Haris Ali, MD, a hematology oncologist at the City of Hope Comprehensive Cancer Center, discusses common myeloproliferative neoplasms driver mutations.
Haris Ali, MD, a hematology oncologist at the City of Hope Comprehensive Cancer Center, discusses common myeloproliferative neoplasms (MPN) driver mutations.
According to Ali, the most common mutations are JAK mutations, with JAK2 being the most common among high-risk patients. However, CALR and FTL mutations were also found to be common.

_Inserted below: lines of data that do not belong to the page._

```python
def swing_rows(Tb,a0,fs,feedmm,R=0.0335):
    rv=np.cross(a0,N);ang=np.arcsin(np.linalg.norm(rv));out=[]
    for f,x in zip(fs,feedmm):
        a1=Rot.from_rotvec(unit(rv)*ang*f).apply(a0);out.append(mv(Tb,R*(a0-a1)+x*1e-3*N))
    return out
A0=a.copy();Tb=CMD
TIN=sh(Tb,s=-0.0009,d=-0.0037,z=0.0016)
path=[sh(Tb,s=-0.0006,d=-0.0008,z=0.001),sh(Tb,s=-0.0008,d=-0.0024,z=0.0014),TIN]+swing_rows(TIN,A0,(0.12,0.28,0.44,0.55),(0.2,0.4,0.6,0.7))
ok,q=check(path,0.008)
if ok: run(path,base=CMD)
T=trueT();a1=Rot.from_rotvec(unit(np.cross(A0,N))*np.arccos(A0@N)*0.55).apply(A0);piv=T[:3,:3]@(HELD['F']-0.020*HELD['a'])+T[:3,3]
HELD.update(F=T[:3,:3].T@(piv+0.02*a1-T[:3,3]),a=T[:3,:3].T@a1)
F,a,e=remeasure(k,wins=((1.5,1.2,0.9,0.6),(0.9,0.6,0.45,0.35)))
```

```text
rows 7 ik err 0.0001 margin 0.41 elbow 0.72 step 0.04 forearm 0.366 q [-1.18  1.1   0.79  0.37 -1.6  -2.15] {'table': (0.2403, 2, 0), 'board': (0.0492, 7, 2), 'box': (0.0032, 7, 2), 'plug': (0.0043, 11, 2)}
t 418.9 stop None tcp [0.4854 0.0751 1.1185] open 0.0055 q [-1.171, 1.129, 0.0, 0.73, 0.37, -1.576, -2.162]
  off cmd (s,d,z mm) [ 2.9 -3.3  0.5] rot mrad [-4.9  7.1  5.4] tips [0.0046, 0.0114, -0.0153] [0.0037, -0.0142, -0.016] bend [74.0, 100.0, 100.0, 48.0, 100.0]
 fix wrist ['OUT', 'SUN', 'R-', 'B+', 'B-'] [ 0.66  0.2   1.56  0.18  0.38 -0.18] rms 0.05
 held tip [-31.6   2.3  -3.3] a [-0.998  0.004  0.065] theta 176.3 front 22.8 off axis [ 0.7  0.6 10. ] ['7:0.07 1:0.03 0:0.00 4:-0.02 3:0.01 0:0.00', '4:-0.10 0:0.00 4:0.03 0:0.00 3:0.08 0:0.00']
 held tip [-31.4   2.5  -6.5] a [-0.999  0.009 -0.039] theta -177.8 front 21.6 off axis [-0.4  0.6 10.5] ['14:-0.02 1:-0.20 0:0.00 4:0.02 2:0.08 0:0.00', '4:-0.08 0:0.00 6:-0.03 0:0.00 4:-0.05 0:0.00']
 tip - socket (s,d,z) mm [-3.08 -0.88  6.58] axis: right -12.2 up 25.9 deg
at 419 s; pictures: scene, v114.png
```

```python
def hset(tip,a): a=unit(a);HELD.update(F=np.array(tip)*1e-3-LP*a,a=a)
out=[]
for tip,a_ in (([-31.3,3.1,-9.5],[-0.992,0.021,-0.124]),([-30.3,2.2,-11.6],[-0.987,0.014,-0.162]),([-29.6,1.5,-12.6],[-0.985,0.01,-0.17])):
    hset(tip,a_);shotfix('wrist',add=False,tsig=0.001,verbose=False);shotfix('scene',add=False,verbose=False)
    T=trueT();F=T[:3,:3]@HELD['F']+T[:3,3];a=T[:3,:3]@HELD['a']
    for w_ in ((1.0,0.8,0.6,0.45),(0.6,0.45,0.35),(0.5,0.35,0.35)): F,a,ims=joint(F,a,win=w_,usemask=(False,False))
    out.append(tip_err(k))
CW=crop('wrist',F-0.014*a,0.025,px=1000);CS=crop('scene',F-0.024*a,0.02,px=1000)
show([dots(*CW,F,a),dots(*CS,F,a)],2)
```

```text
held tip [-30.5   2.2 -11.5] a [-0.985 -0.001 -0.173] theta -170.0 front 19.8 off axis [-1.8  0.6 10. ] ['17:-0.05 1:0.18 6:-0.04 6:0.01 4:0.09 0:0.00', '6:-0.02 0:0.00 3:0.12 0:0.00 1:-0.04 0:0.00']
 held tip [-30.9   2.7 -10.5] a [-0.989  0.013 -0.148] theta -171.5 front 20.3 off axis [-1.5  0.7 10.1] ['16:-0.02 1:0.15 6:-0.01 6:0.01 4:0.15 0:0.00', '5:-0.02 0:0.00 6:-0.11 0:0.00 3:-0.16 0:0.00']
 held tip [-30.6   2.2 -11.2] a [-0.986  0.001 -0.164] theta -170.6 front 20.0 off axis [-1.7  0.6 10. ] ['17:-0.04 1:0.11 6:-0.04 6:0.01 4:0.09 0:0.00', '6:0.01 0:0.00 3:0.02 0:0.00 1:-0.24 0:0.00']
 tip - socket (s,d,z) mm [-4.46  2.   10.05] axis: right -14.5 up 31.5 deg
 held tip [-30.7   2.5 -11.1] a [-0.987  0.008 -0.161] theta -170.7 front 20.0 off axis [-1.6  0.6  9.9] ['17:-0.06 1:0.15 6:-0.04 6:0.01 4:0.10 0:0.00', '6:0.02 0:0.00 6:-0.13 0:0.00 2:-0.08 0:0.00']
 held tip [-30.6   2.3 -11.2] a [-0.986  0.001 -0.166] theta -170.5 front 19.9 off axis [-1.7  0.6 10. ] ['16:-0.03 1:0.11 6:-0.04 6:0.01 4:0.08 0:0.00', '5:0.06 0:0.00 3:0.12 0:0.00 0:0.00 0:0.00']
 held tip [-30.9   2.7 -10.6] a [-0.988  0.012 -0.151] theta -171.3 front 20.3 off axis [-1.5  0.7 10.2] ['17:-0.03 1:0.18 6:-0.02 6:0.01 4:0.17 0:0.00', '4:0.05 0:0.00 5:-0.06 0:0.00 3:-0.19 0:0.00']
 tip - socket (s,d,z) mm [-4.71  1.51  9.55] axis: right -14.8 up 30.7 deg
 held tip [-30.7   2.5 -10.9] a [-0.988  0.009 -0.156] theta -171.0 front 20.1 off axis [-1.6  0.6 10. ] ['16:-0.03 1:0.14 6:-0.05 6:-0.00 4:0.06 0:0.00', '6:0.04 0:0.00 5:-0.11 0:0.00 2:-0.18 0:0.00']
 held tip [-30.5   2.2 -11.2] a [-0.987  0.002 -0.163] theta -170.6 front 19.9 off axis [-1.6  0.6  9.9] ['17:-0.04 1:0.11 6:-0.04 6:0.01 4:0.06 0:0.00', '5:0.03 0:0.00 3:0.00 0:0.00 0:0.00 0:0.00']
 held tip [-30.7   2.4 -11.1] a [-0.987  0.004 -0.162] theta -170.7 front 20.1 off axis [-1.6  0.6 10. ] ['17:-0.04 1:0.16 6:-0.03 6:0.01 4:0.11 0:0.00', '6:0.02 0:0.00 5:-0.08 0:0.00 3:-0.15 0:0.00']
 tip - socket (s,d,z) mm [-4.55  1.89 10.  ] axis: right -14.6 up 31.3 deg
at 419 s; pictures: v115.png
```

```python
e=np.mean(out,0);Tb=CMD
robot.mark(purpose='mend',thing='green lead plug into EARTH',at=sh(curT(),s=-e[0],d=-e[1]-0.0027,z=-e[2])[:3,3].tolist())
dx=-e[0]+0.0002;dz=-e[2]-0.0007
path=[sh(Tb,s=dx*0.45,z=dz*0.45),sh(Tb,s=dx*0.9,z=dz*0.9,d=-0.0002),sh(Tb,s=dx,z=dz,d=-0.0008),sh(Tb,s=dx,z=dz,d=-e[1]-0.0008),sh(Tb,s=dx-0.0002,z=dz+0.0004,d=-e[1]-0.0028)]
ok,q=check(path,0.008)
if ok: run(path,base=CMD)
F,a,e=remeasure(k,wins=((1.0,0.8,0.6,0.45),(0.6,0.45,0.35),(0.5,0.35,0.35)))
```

Ali and investigators studied the effect of driver mutations in a study (NCT02917096) looking at ruxolitinib (Jakafi) as peri-transplant treatment for MPNs. Driver mutations were found to be associated with a slightly higher risk of worse outcomes. However, the study was small and needs to be expanded to more patients.
According to Ali, study results point to 10mg twice a day of ruxolitinib is a good dose for these patients. Plans to expand the study to more patients are ongoing.
0:08 |The most common driver mutations are JAK mutations, others are CALR and FTL mutations. JAK2 is more of a high-risk mutation. Among the driver mutations, it's a slightly higher risk. We did not see any impact of mutations on the study. However, this is actually a small study, we definitely need to expand it to a larger number of patients. We are collaborating with other institutions to look at the impact of mutation in a large population to see if these mutations have any impact on the transplant outcomes in patients with myelofibrosis.
0:49 |This is a study with 18 patients where we saw a very positive response. There is a signal that 10 milligrams twice a day is a good dose in these patients. We are planning to expand it into more randomized trials in the future where we can definitely show the impact and can improve the outcomes of a transplant in patients with myelofibrosis.